Dr. Hartmann betonte, dass er die Entscheidung des Europäischen Parlaments begrüße. „Die Entscheidung bringt den Ärzten in der Therapie mehr Sicherheit, auch für den ambulanten Bereich“.

Prof. Burghard bekräftigte, dass die Kinderärzte glücklich über den Beschluss des Europäischen Parlaments seien. „Endlich ist der rechtsfreie Zustand beendet, wo wir Kinder aus dem Bauch heraus behandeln und Medikamentengaben für Kinder von den Vorgaben für Erwachsene herunterrechnen müssen“.

2. Ein zweites Beispiel für die direkte Verbindung von Europäischem Parlament und Kinderheilkunde ist die europäische Forschungspolitik.

Vor einigen Jahren bei einer Veranstaltung der DRK-Kinderklinik in Siegen wurde ein Kontakt zwischen Dr. Peter Liese und Herrn Prof. Dr. Gerhard Jorch, damals Uni-Klinik Münster heute Uni-Klinik Magdeburg, hergestellt. Prof. Jorch war in einem Verbund europäischer Forscher zur Erforschung und Bekämpfung des plötzlichen Kindstods beteiligt. In umfangreichen Studien in vielen europäischen Ländern wurden die Ursachen erforscht und konkrete Handlungsanleitungen für die Eltern gegeben.

So ist eine dringende Empfehlung, die Kinder nicht in Bauchlage zu lagern und in Gegenwart von Säuglingen keinesfalls zu rauchen. Das Forschungsprojekt wurde aus Mitteln der Europäischen Union finanziert und auf Anregung von Dr.
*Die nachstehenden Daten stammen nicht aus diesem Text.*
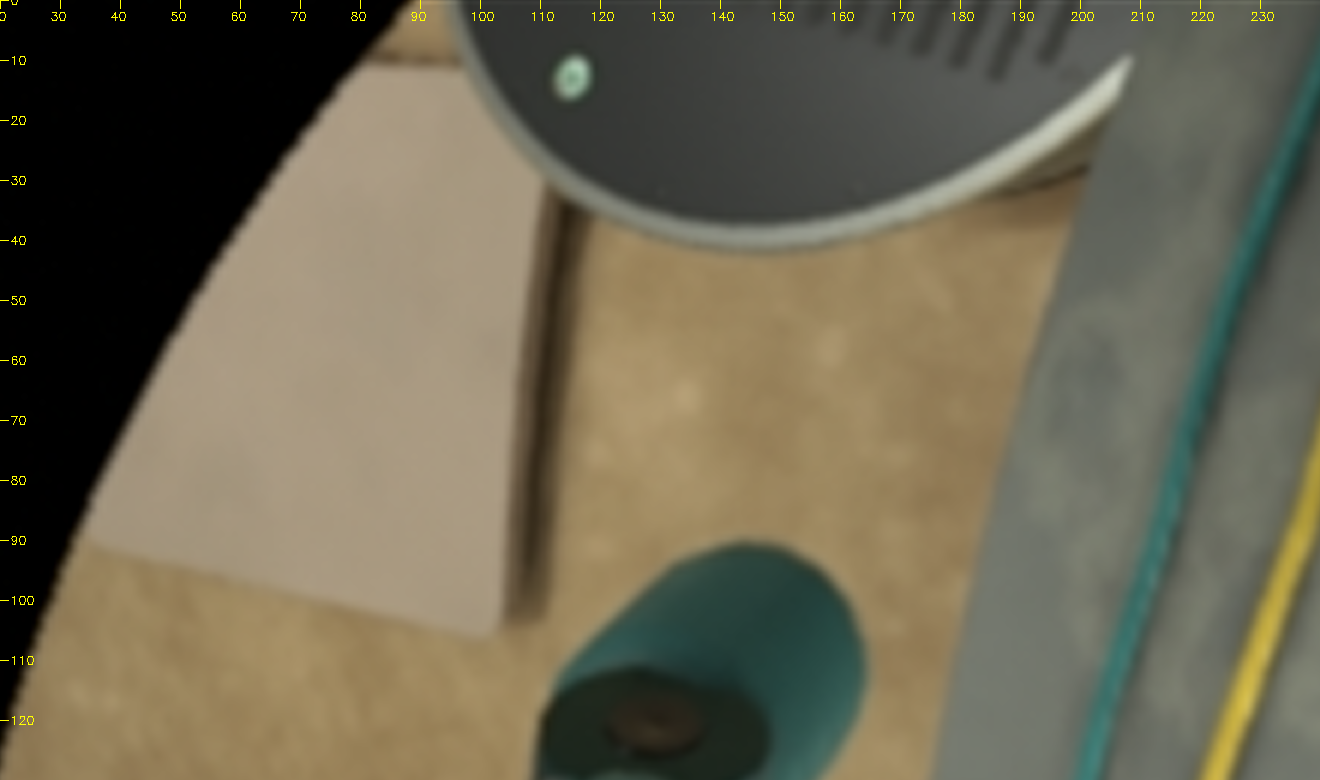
Peter Liese fand ein Austausch der beteiligten Forscher mit der Europäischen Kommission statt. Mittlerweile ist die Bekämpfung von Kinderkrankheiten eine Priorität der europäischen Forschungspolitik.

3. Ein wichtiges Anliegen für das Europäische Parlament ist der Nichtraucherschutz. Auf meinen Antrag hin wurde beschlossen, dass Warnhinweise auf Zigarettenpackungen nicht nur auf das Risiko für den Raucher selbst, sondern auch auf das Risiko für Kinder hinweisen.

Das Tabakwerbeverbot, das nun auch in Deutschland umgesetzt wird, soll vor allem dazu beitragen, dass Jugendliche erst gar nicht mit dem Rauchen anfangen. Bei der aktuellen Diskussion über verstärkten Nichtraucherschutz durch Rauchverbote in öffentlichen Gebäuden unterstütze ich die Bemühungen der Drogenbeauftragen der Bundesregierung und zahlreicher Bundestagsabgeordneter, Nichtraucher besser zu schützen.

Die Erfahrungen in anderen europäischen Ländern wie Italien und Irland sind durchaus positiv. Dr. Hartmann bekräftigte, dass ein Kind ein Grundrecht auf eine rauchfreie Umgebung habe und dass Rauchen in Gegenwart eines Kindes eine vorsätzliche Kindesmisshandlung sei.